I've been thinking for several days about how to sum up my experiences at UN/MDG Week, but, well, everything that needs to be said has pretty much already been covered. Saundra of Good Intentions are Not Enough has done a marvelous job of collecting various posts and articles on the MDG's, the Clinton Global Initiative, the UN Summit, and TEDxChange; you should definitely check out her list. A few final thoughts:
  • As many others have noted, the ideas of the week seemed mostly recycled, but in many cases were touted as new and innovative. The Global Alliance for Clean Cookstoves, announced with great fanfare by US Secretary of State Hillary Clinton, is a prime example of this. When she announced the project, the row of bloggers in which I was sitting started tweeting, "Hasn't this been done? Like, since the 1940's?" But anyone in the audience who wasn't an expert on the minutiae of the history of foreign aid wouldn't have had the slightest idea that cook stove projects have failed time and time again for the past 70 years, because the project was presented as a solution to all the world's environmental, women's, and health and safety problems among the poor. Alanna Shaikh brilliantly parses the discussion and the idea over at Aid Watch.
  • Caffeinated high-fructose corn syrup will save the world. Or so you'd think from everything that Melinda French Gates had to say last week. Her entire TEDxChange talk was about lessons we can learn from Coca-Cola's business model, and private-public partnerships were touted over and over again as the key to development. While I'm not as cynical about Coca-Cola as some of my colleagues (they do make self-employment possible thousands and thousands of women in the developing world), I am always hesitant to believe everything that huge, multi-national corporations tout about their corporate social responsibility activities worldwide.

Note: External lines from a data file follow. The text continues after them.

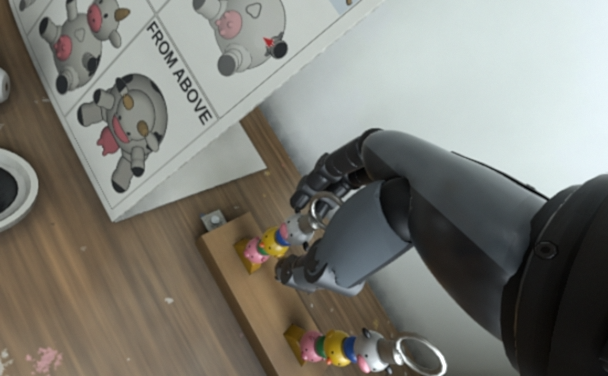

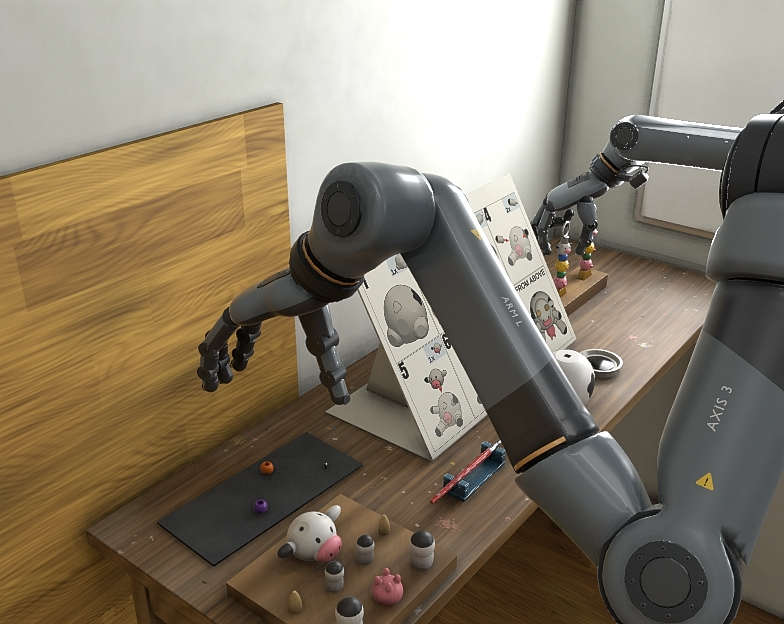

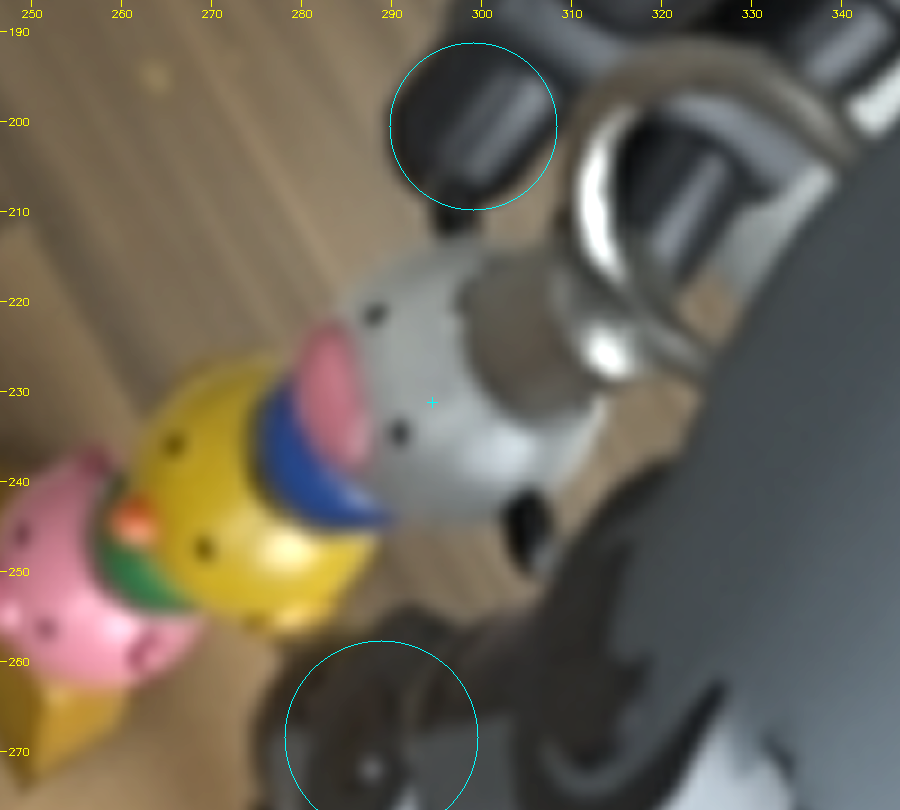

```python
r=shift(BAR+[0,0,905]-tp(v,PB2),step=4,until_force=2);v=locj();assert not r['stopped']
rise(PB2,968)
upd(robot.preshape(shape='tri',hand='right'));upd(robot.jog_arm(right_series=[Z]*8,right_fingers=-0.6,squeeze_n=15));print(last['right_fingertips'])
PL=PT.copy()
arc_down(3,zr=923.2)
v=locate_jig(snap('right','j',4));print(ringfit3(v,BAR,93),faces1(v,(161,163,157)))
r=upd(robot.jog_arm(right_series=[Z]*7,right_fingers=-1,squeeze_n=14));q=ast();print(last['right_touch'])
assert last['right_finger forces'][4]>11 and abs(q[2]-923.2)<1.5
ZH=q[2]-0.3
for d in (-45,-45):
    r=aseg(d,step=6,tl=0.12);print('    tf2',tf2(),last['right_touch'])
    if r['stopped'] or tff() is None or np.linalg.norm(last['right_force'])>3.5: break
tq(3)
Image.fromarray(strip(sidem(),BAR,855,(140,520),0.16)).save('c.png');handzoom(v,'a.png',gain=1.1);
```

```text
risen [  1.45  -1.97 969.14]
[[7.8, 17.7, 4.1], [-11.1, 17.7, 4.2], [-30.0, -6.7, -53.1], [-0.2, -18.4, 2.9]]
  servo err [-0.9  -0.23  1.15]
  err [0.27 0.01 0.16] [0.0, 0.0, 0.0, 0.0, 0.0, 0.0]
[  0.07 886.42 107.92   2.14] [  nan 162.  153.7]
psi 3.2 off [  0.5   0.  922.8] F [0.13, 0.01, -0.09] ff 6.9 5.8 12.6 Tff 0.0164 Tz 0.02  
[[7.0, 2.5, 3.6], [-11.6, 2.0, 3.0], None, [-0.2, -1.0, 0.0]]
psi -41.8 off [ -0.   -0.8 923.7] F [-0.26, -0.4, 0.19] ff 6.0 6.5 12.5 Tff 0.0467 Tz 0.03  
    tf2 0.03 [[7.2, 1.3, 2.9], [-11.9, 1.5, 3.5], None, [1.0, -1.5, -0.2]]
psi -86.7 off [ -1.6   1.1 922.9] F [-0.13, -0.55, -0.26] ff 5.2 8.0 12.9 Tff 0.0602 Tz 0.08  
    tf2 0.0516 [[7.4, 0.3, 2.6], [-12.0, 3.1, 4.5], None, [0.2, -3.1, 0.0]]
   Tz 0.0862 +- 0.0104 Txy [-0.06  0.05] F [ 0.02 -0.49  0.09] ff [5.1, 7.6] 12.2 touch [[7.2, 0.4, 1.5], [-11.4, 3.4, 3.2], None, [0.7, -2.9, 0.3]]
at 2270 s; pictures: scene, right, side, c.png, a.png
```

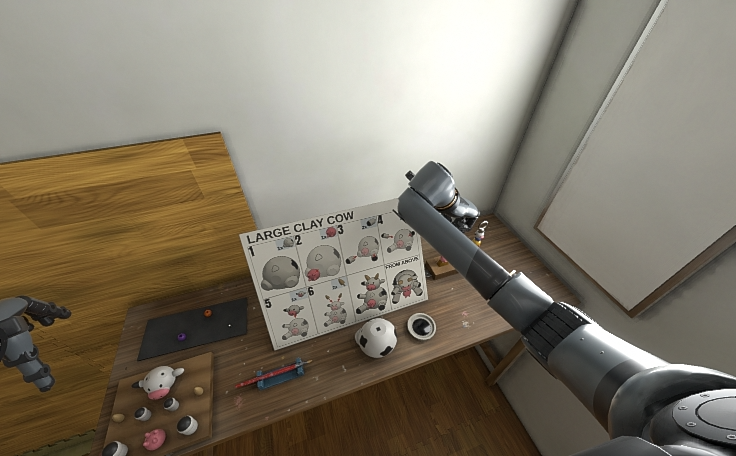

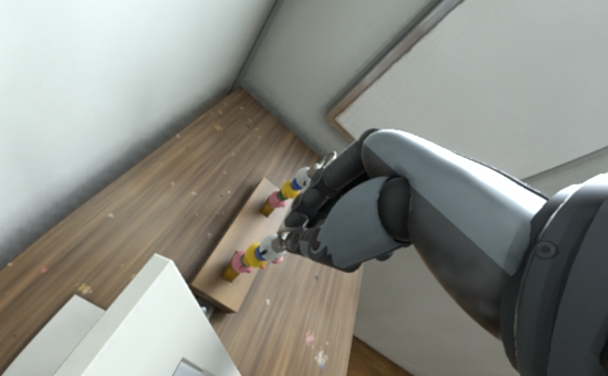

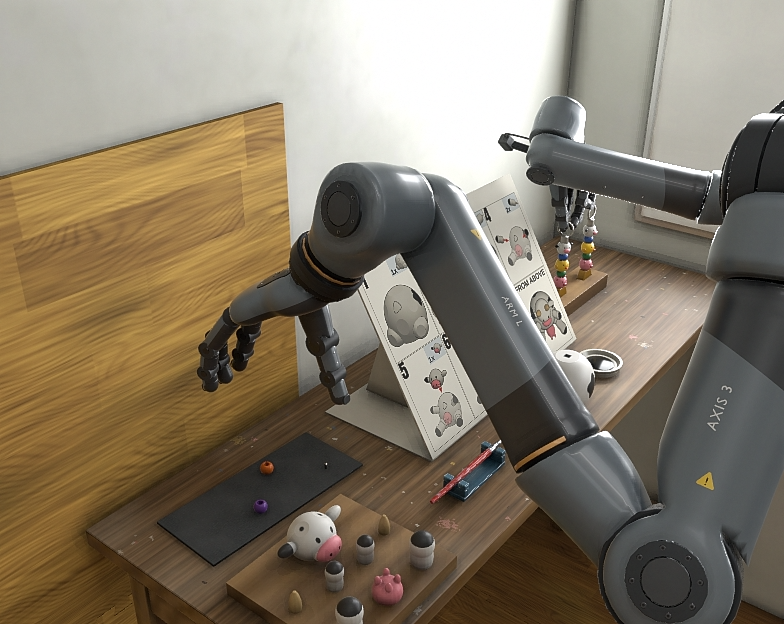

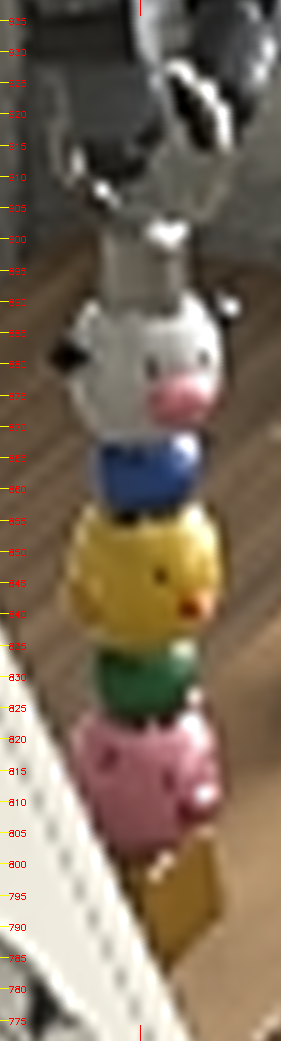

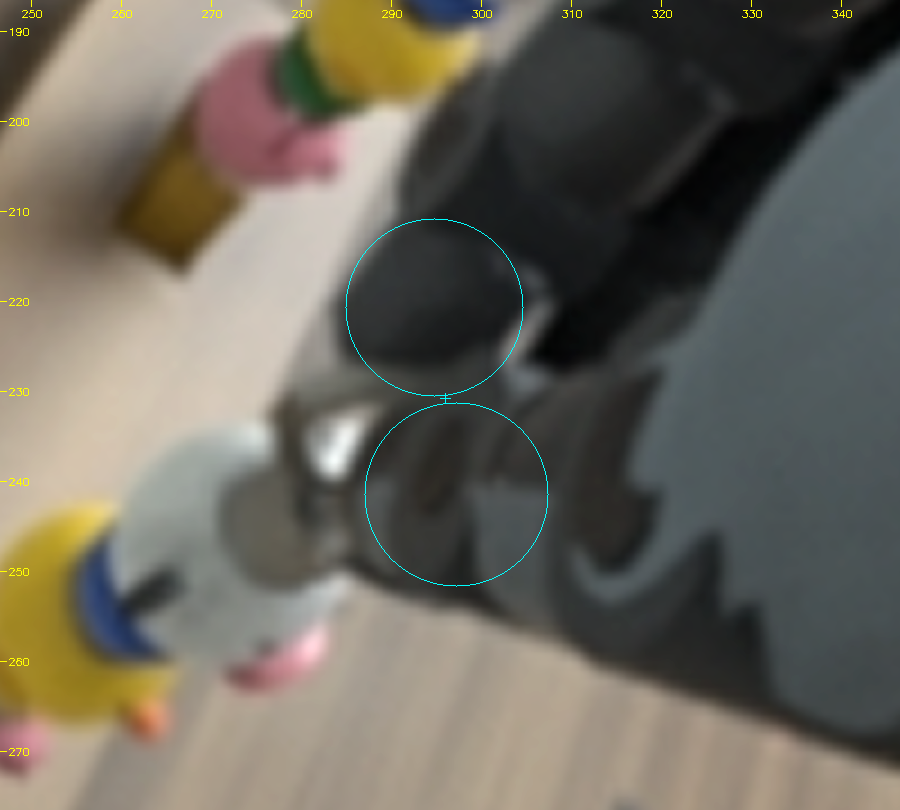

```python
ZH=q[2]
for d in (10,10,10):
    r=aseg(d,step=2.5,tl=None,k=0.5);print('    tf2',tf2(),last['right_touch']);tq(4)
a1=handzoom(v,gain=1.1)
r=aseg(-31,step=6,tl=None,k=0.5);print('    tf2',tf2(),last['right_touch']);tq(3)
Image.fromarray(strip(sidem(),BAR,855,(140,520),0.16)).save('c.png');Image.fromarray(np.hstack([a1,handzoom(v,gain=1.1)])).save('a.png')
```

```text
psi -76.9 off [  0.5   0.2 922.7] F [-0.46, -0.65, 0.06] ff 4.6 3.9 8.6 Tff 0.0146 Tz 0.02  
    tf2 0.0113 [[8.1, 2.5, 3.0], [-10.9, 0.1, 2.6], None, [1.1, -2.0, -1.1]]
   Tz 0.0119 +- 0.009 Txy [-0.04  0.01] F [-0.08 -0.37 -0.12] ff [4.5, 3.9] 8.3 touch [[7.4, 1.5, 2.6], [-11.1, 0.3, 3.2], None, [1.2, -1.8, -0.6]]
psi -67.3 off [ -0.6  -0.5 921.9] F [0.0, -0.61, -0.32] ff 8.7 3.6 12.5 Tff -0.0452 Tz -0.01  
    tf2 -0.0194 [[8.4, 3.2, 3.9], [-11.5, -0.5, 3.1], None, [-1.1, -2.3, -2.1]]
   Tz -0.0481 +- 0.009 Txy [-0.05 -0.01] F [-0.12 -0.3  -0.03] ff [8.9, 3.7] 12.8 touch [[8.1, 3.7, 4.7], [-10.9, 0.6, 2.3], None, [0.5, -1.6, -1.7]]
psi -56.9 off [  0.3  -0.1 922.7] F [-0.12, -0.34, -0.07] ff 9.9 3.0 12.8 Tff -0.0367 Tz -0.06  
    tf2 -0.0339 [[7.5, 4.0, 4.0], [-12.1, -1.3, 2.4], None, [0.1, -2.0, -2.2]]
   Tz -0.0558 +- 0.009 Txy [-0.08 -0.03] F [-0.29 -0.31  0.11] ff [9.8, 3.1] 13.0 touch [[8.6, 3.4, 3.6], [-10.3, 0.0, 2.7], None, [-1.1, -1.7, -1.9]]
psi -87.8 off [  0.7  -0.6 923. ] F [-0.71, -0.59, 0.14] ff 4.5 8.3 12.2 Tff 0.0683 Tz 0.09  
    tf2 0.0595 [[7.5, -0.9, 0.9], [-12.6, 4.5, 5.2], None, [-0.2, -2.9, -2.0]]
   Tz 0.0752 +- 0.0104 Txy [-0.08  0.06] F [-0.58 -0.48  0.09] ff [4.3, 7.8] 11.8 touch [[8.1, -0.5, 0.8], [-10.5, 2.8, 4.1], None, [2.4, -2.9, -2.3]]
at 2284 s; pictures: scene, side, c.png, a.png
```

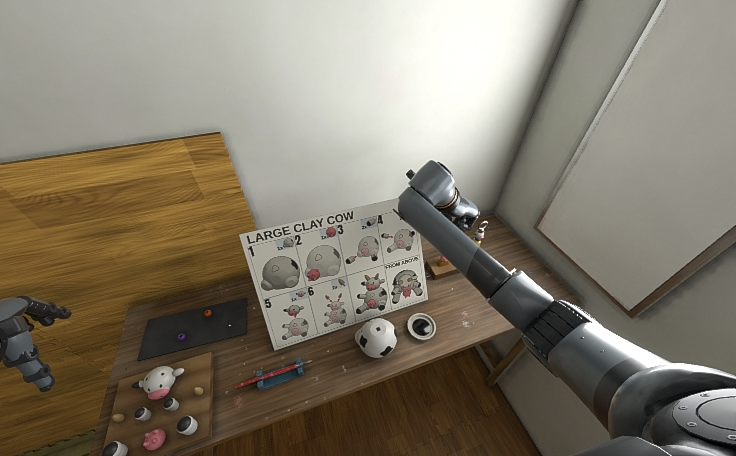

Why? Because ultimately, a corporation's responsibility is to its shareholders, not to those in need. If ever a situation arises in which the needs of the poor are contradictory to the growth of the stocks, which do you think the company will choose? Regardless, there is much to be learned from Coca-Cola's relentless analysis of sales data and its tailoring of the marketing of its product to local circumstances and cultures.
  • Highlight of the week for me? A chat with Ory Okolloh, one of the founders of Ushahidi and blogger extraordinaire. She is just as amazing in person as you'd imagine and getting to talk with her was a treat. This was followed at a close second by the Tuesday night ICTinNY Tweetup, which was attended by a ton of awesome people, so many so that I'm afraid to list them here for fear of forgetting someone.
  • My fellow aid bloggers are awesome. Penelope Chester (who writes for UN Dispatch) and Karen Grepin of NYU and I hung out at TEDxChange, where our attempts to have a picture made with Hans Rosling (of Gapminder fame) were futile in the face of an aggressive New York Times reporter. At the CGI, I was at various times blogging alongside Penelope (who got to interview Mary Robinson), the ever-mysterious @laurenist, the fantastic Elmira Bayrasli, Aid Watch's Laura Freschi (whose post on attending summits you must read because it's hi-la-ri-ous), and, of course, the great Alanna Shaikh. These women are smart, insightful, and just as funny in real life as they are on the internet. I feel fortunate to have gotten to enjoy their company.
  • A particular thanks to Mark Leon Goldberg of UN Dispatch, who's the reason I got to attend all these events in the first place. If you're not reading his daily insights on and analysis of the UN's work, you're missing out.
  • Finally, a note for organizations wanting to host us new media types: bloggers are not like traditional press. I think it's super-cool that we were invited to attend these events, but if you want bloggers to write about your event, you need to have a setup that makes blogging 1) possible and 2) hassle-free. No one understood this better than the team at TEDxChange hosted by the Gates Foundation, who had a dedicated conference room set aside for bloggers that was equipped with more than adequate power strips, a strong wifi signal, and ample big screen projection systems. I particularly appreciate that the Gates Foundation provided us with access to the event's speakers; we got to ask questions of Melinda French Gates and Graca Machel, and Mechai Viravaidya and Hans Rosling brought us condom keychains and Gapminder maps, respectively.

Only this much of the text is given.